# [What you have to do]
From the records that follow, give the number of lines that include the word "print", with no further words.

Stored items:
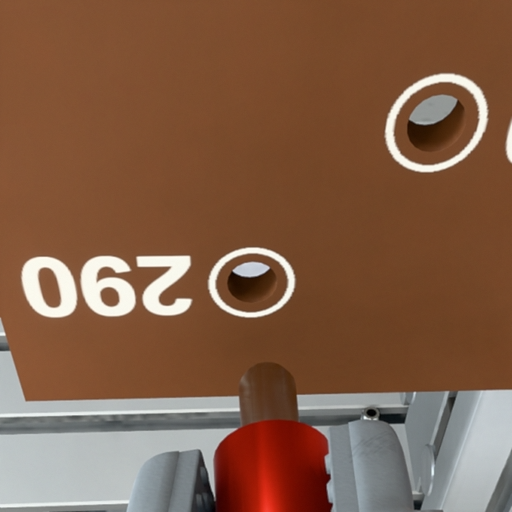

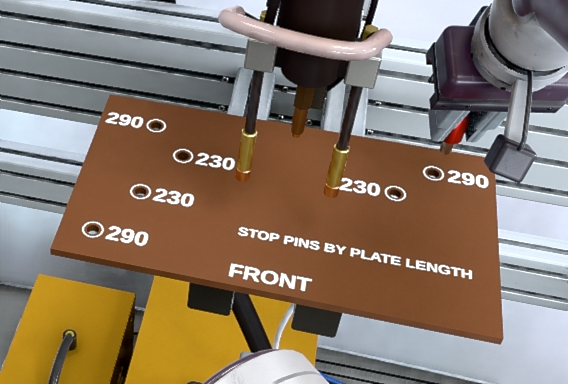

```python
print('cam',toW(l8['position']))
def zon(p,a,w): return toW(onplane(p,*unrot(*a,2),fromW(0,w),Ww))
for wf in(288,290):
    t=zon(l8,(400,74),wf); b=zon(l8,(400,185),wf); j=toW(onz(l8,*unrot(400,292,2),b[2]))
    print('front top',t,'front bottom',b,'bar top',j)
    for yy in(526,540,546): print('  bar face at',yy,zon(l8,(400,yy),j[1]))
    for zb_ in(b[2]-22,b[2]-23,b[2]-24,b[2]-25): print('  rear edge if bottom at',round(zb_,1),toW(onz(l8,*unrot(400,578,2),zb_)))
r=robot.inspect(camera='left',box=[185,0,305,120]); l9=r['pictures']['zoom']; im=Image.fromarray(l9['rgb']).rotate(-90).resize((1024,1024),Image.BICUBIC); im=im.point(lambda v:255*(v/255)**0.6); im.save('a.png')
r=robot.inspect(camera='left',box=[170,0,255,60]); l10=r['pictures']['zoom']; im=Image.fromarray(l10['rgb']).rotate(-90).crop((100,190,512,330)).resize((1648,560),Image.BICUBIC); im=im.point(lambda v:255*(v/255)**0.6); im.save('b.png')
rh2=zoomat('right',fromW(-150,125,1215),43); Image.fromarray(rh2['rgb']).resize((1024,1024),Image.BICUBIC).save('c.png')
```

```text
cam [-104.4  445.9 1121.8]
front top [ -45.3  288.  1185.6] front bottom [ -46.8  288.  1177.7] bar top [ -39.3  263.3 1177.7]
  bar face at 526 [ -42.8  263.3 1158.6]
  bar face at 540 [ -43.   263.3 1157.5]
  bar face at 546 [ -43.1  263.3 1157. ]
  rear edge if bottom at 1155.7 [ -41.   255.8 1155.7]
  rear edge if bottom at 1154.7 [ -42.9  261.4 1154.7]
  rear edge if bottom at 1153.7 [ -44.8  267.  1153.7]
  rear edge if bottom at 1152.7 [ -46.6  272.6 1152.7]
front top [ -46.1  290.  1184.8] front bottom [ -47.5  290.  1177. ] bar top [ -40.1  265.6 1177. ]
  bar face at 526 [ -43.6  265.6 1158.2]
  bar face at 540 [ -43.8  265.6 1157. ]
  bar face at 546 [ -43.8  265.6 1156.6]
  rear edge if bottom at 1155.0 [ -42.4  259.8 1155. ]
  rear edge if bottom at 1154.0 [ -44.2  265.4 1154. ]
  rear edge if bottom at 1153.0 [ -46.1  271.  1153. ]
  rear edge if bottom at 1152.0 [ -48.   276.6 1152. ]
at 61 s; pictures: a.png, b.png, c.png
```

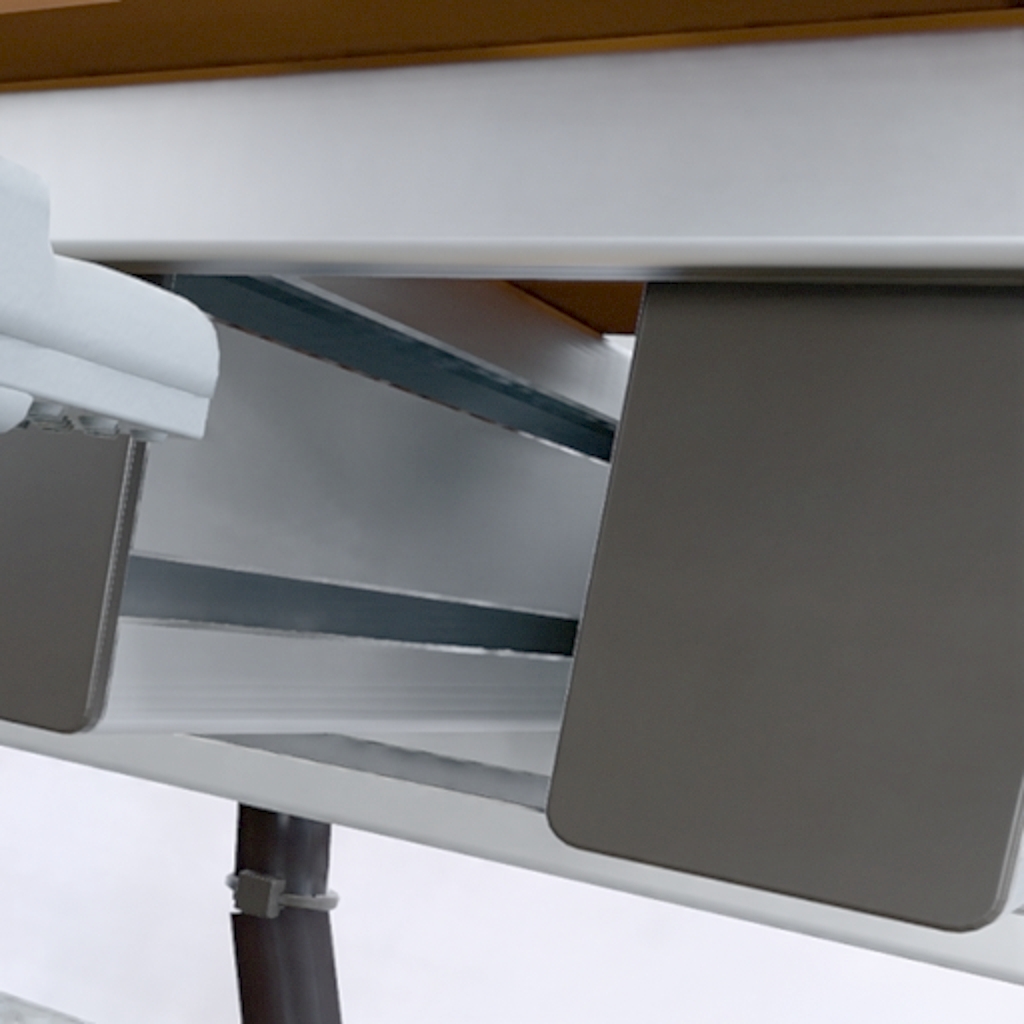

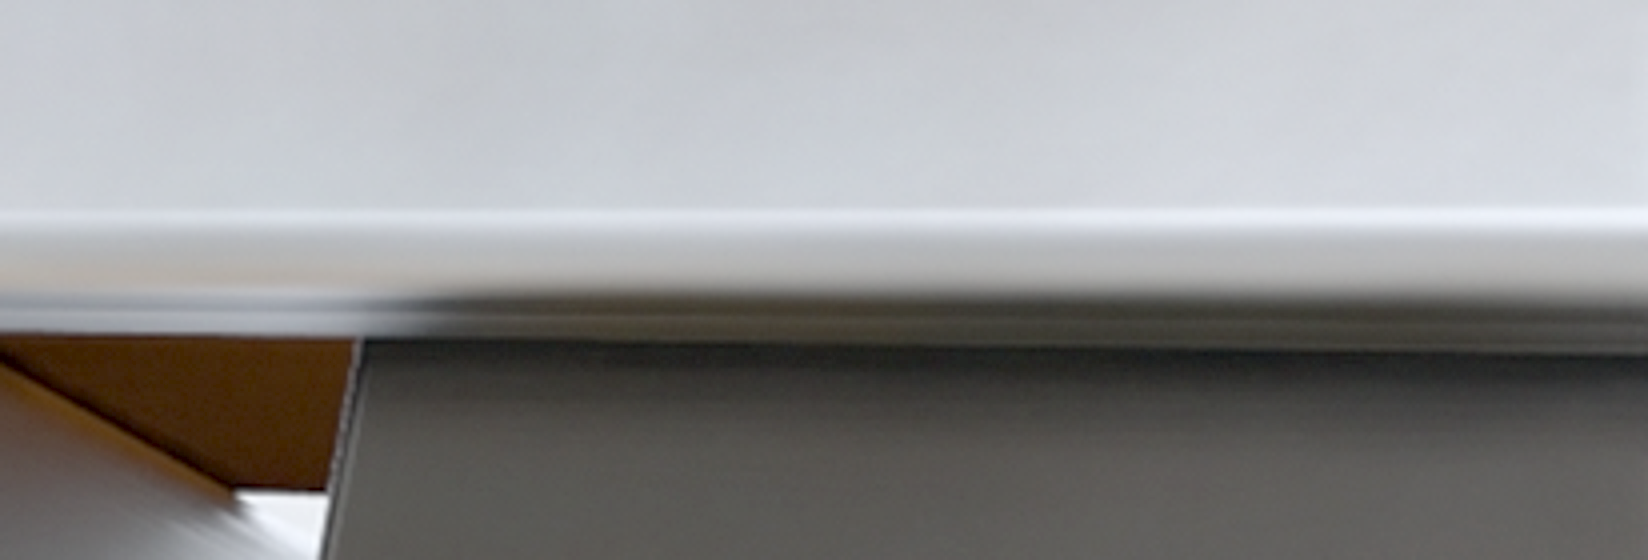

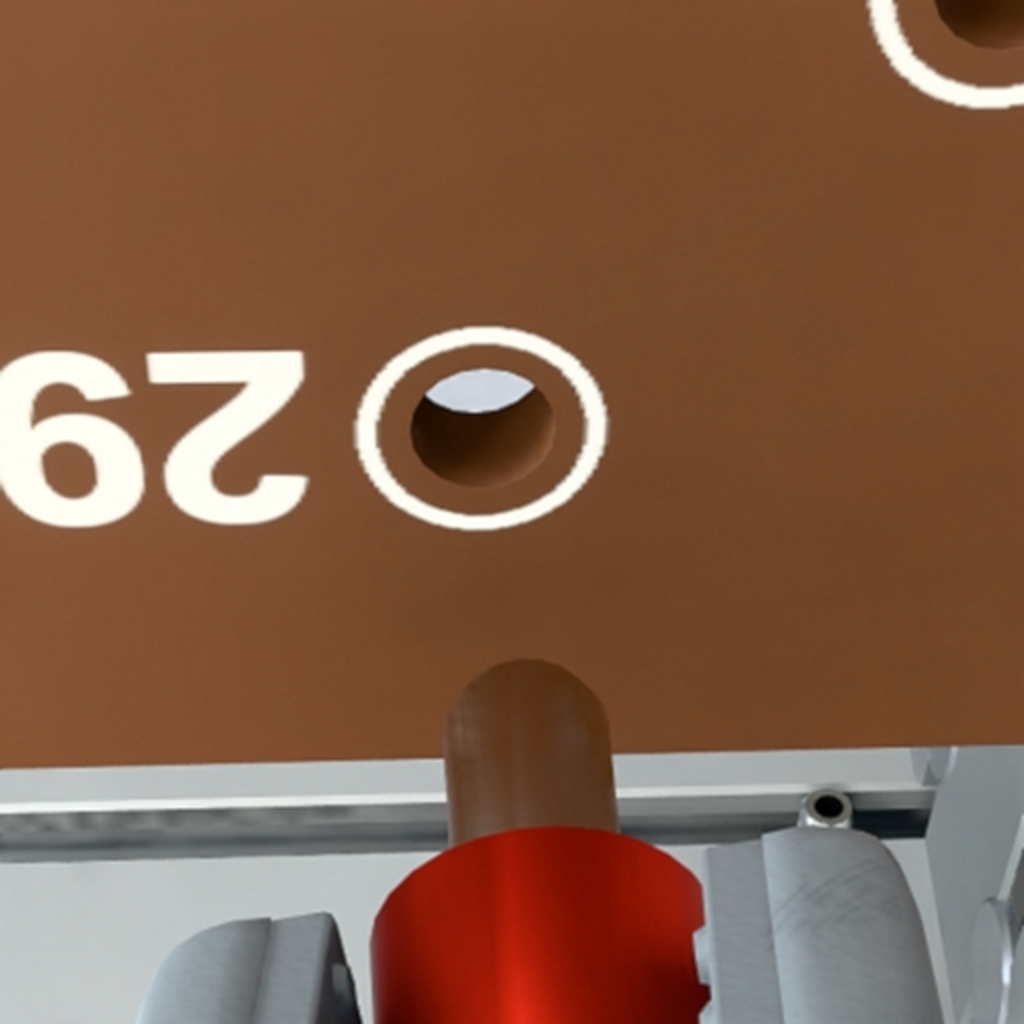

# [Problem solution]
4